同様に、ID および ID1 として投影されたプロパティがクラスに含まれている場合、テーブルにはフィールド ID2 も含まれるようになり、このフィールドにオブジェクト ID の値が保持されます。
-
すべての場合で、テーブルに疑似フィールド %ID も用意され、オブジェクト ID の値も保持されます。
SQL でのオブジェクト ID
InterSystems IRIS は、ID フィールドに一意性を強制します (実際の名前は、どのようなものであってもかまいません)。また、InterSystems IRIS は、このフィールドの変更を禁止します。つまり、このフィールドに対する SQL UPDATE または INSERT 操作は実行できないということです。例として、新しいレコードをテーブルに追加するために必要な SQL を以下に示します。
INSERT INTO PERSON (FNAME, LNAME) VALUES (:fname, :lname)
この SQL は ID フィールドを参照しません。InterSystems IRIS は、ID フィールドの値を生成し、要求されたレコードの作成時にその値を挿入します。
オブジェクト OID
ID のほかに、保存した各オブジェクトには追加のパラメータ識別子、OID があります。OID にはクラス名も含まれていて、データベース内で一意です。
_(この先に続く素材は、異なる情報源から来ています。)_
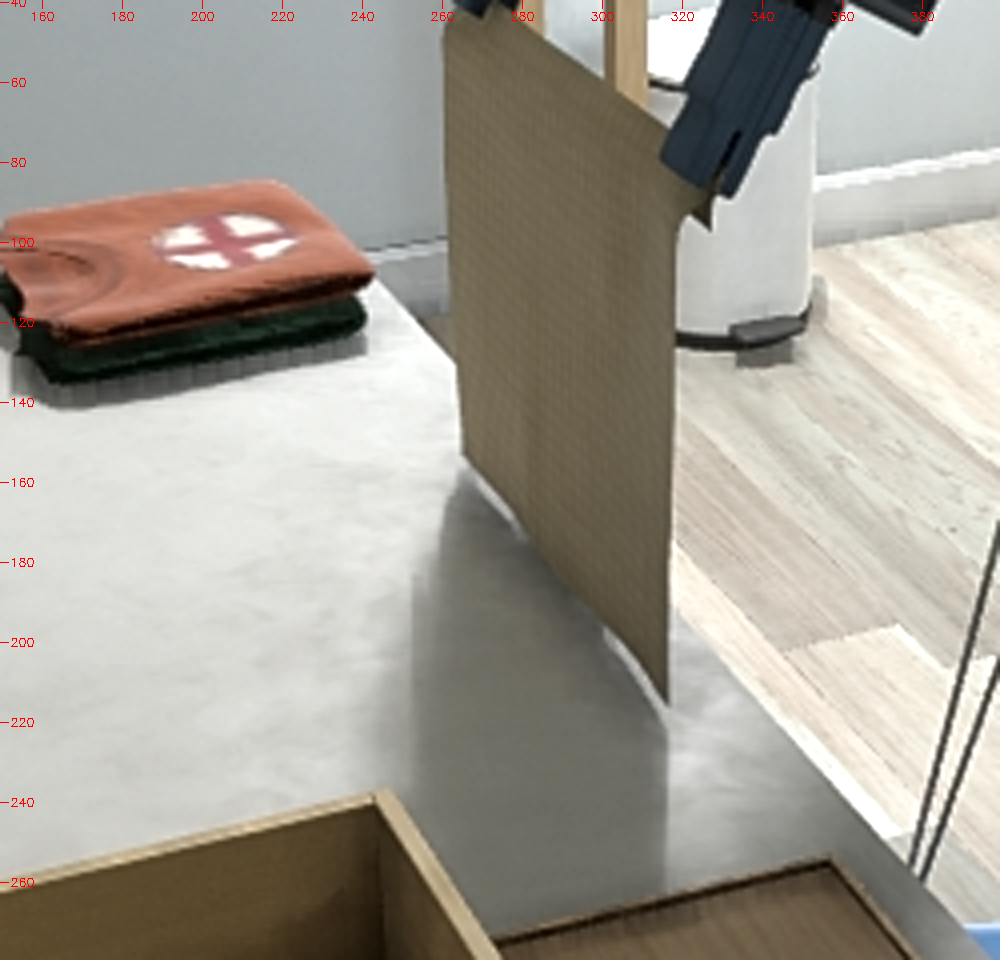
%PersistentOpens in a new tab クラスは、OID を使用する追加のメソッドを提供します。これには、%Open()、%Exists()、%Delete() が含まれます。引数として OID を使用するメソッドは、そのメソッドの名前に Id が含まれていません。このようなメソッドは、ほとんど使用されません。
永続オブジェクトがそのデータベースに保存されると、その参照属性 (つまり、他の永続オブジェクトへの参照) の値はすべて OID 値として保存されます。OID を持たないオブジェクト属性については、オブジェクトのリテラル値が、その他のオブジェクト状態と共に保存されます。
OID は SQL を介して利用することはできません。